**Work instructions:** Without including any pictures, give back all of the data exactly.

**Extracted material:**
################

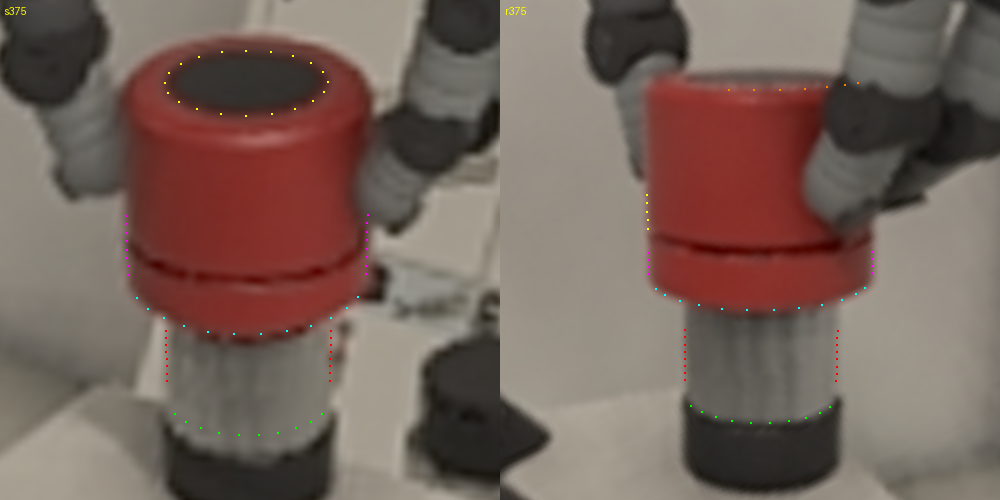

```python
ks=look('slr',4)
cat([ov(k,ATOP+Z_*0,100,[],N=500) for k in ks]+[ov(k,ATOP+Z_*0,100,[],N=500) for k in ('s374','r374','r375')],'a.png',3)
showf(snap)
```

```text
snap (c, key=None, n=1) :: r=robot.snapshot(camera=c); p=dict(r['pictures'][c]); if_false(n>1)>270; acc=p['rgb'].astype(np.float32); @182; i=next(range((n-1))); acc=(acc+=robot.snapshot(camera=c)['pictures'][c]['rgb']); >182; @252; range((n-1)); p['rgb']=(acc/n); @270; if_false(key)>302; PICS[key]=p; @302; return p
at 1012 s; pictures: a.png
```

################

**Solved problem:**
```python
ks=look('slr',4)
cat([ov(k,ATOP+Z_*0,100,[],N=500) for k in ks]+[ov(k,ATOP+Z_*0,100,[],N=500) for k in ('s374','r374','r375')],'a.png',3)
showf(snap)
```

```text
snap (c, key=None, n=1) :: r=robot.snapshot(camera=c); p=dict(r['pictures'][c]); if_false(n>1)>270; acc=p['rgb'].astype(np.float32); @182; i=next(range((n-1))); acc=(acc+=robot.snapshot(camera=c)['pictures'][c]['rgb']); >182; @252; range((n-1)); p['rgb']=(acc/n); @270; if_false(key)>302; PICS[key]=p; @302; return p
at 1012 s; pictures: a.png
```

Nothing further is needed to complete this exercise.